When distance learning began at the outset of the pandemic, former farmworker Aracely Fernandez, a resident of the Buena Vista Migrant Center in Watsonville, had no reliable internet access. Her fifth grade son, a student in the Pajaro Valley Unified School District, would need it to continue attending public school.
Dependent on her husband’s income from his job picking strawberries since an injury had taken her off the fields, Fernandez knew that $70 a month for broadband service was not an option for the family’s budget. So when remote learning began in March 2020, she would drive around with her 11-year-old, trying to find a signal strong enough that he wouldn’t get booted from online classes. “We were so frustrated,” she says. “It wasn’t our fault he would get kicked out. We thought, ‘This is how it is.’”
The Pajaro Valley Unified School District, where 79.2% of students are socioeconomically disadvantaged and 40.3% are English learners, set up 4,200 hot spots and distributed over 20,000 Chromebook laptops.
In some cases, hot spots worked, depending on the strength of the cell signal. For those who couldn’t rely on that, the district developed “safe spaces” where students could come to campuses and learn in stable cohorts at the school sites. Still, “students not being able to rely on their internet or hot spot continued to be off of their classroom,” resulting in a “lack of continuity with their education,” PVUSD Superintendent Michelle Rodriguez says.
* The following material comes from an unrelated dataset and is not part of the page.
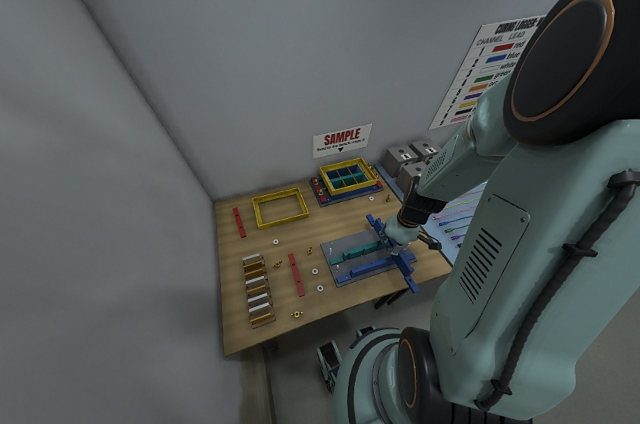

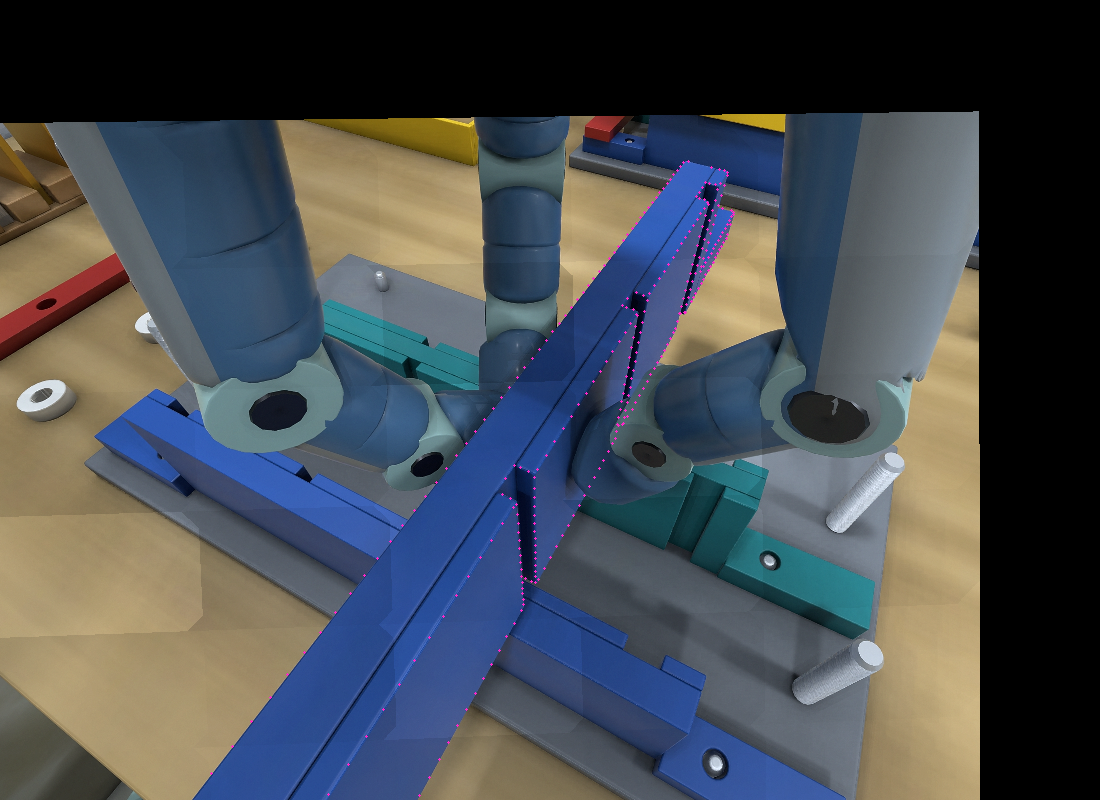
The hot spots were “nice as a Band-Aid solution,” says Juan Morales-Rocha, a UCSC graduate who is an activist, community organizer and design analyst with Microsoft’s Xbox Game Studios Publishing. But hot spots were never going to work for the Buena Vista site. In a place so remote, “it doesn’t fit as intended,” unable to consistently support Google Classroom and Zoom.
This year, that finally changed.
“They gave us internet,” Fernandez says, sounding both pleased and a little surprised. “It is fast; the signal doesn’t go away.” Fernandez is satisfied that she no longer has to drive her son around, searching for a reliable connection they may or may not be able to find.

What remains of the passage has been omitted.